У Евы оказалось бойкое перо, и она быстро проделала путь от внештатника до полноценного репортёра, а потом даже и обозревателя-аналитика. Её заметили.
Поскольку она не привыкла себе в чём-то отказывать, денег всё равно не хватало. И однажды, через несколько лет после начала журналистской карьеры, она изменила родному изданию с конкурирующим, где напечатала какой-то обзор под псевдонимом. Конкурирующее издание было идеологически противоборствующим родному, но Еву это не смутило. Она быстро поняла, что именно от неё хотят. Речь шла о событиях Второй чеченской войны. Их оценки государственниками и представителями «либерального» крыла были противоположны.
Еве было о чём рассказать. В Чечне она бывала. Именно там она познакомилась и подружилась с Николаем Симаковым. Николай, фотограф от бога, перебивался репортажными съёмками из горячих точек. За это хорошо платили. А деньги ему были ох как нужны: у него недавно родилась двойня.
Однажды в Чечне Ева попала в плохую историю. Её и Николая почти украли некие полевые командиры. Какие издания представляли журналисты, были они за свободу Республики Ичкерия или против шариатского государства, не имело никакого значения.
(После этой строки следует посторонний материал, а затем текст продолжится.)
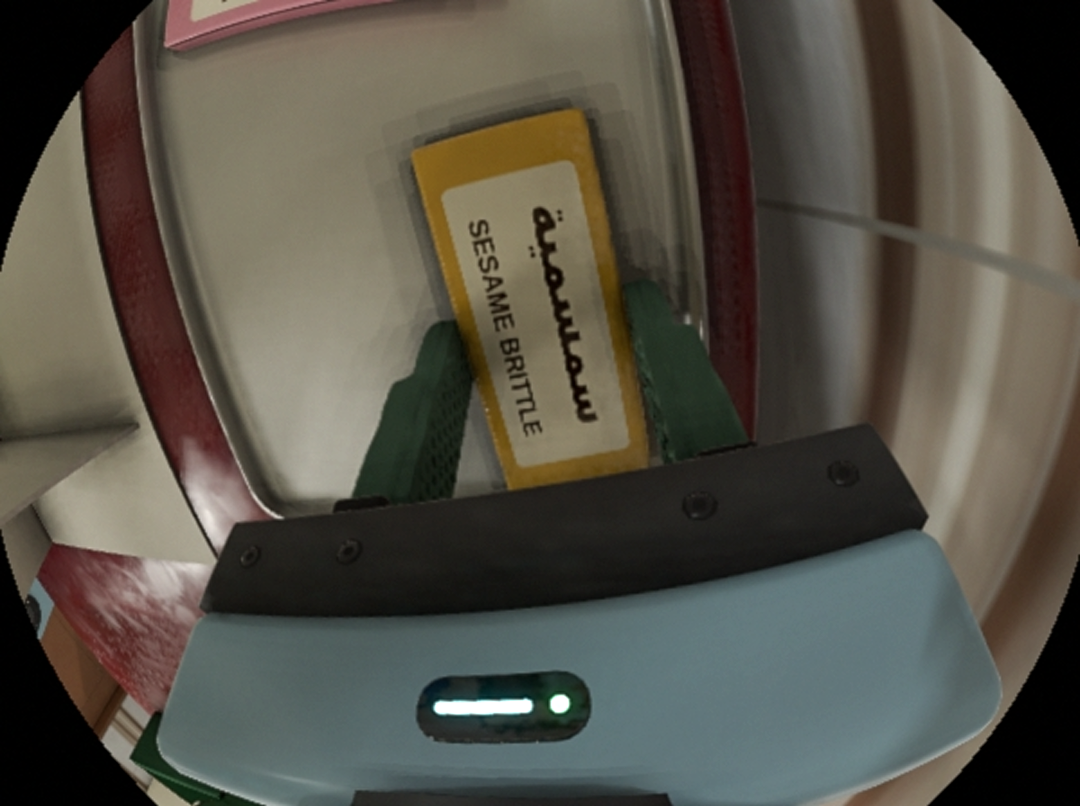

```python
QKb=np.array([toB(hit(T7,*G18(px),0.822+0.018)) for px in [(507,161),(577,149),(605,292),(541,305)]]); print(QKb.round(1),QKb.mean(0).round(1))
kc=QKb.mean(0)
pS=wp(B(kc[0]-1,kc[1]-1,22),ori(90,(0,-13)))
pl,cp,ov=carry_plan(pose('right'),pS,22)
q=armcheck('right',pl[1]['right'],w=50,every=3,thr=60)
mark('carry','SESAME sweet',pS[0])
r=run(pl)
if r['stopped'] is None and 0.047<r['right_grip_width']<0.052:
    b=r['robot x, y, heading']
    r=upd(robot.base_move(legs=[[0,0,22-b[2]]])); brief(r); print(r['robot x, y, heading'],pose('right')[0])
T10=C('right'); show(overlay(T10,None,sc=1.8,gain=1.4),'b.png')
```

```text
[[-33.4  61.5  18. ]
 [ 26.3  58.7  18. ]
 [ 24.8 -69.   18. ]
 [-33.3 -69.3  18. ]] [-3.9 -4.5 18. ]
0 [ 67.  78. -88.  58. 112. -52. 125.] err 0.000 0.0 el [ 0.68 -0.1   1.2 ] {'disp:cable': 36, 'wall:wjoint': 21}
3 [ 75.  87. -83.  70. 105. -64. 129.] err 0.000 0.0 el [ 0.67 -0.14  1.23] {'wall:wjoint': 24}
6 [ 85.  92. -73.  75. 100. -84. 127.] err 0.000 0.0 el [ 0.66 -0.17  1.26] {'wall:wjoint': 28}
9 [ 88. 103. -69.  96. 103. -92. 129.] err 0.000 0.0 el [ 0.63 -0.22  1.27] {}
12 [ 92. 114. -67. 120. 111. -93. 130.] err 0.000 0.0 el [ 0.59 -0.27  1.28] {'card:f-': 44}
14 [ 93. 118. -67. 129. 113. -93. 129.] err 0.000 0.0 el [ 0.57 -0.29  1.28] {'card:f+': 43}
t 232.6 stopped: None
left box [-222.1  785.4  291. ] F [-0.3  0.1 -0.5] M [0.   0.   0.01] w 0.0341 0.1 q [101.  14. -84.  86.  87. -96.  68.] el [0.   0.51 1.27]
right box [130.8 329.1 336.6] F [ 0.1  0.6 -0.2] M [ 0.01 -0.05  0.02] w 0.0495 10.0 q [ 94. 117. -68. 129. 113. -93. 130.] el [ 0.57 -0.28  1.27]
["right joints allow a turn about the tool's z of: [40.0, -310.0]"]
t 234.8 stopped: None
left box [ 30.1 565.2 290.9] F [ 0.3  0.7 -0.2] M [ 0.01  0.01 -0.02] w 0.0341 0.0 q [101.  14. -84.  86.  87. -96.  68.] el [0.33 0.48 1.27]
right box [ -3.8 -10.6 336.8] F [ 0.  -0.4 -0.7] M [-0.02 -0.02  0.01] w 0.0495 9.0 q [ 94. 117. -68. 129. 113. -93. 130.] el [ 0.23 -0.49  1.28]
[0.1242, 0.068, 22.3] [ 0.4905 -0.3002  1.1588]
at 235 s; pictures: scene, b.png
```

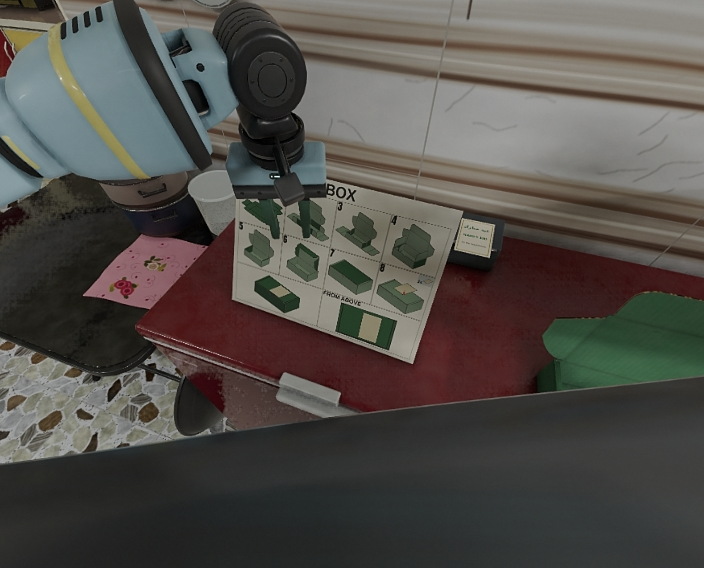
Это был просто маленький и вполне легитимный бизнес. Николай тогда спас Еву и себя. С тех пор они крепко дружили. Ева перетащила Колю на постоянную работу в своё вполне платёжеспособное «обозрение» и дальше старалась работать с ним в паре.
А для своих новых работодателей Ева находила кучу доводов, в том числе и исторических, в зависимости от поставленной заказчиком задачи. Если либеральная интеллигенция видит в чеченцах борцов против режима – да ради бога, а если государственники хотят бороться против Исламского государства, тоже хорошо.
Её забавляла эта игра смыслами, выворачивание фактов наизнанку, калейдоскоп осколков добра и зла, который при встряхивании давал новую картинку – негатив предыдущей. Справедливость и несправедливость перемешивались ею в разных дозах и делали абсолютно убедительными для читателя все её доводы в зависимости от текущей идеологии издания. Она часто думала о себе как о проститутке, но не испытывала вины, скорее наоборот. Эта была малая часть её мести Тому, Кто отнял жизнь у её ребёнка.
По роду деятельности ей часто приходилось сталкиваться с фотографиями замученных людей с той и другой стороны, однако она не впускала ужас в своё сердце. Ничего личного, только бизнес.
Её сердце открывалось только во сне, когда приходила Мириам.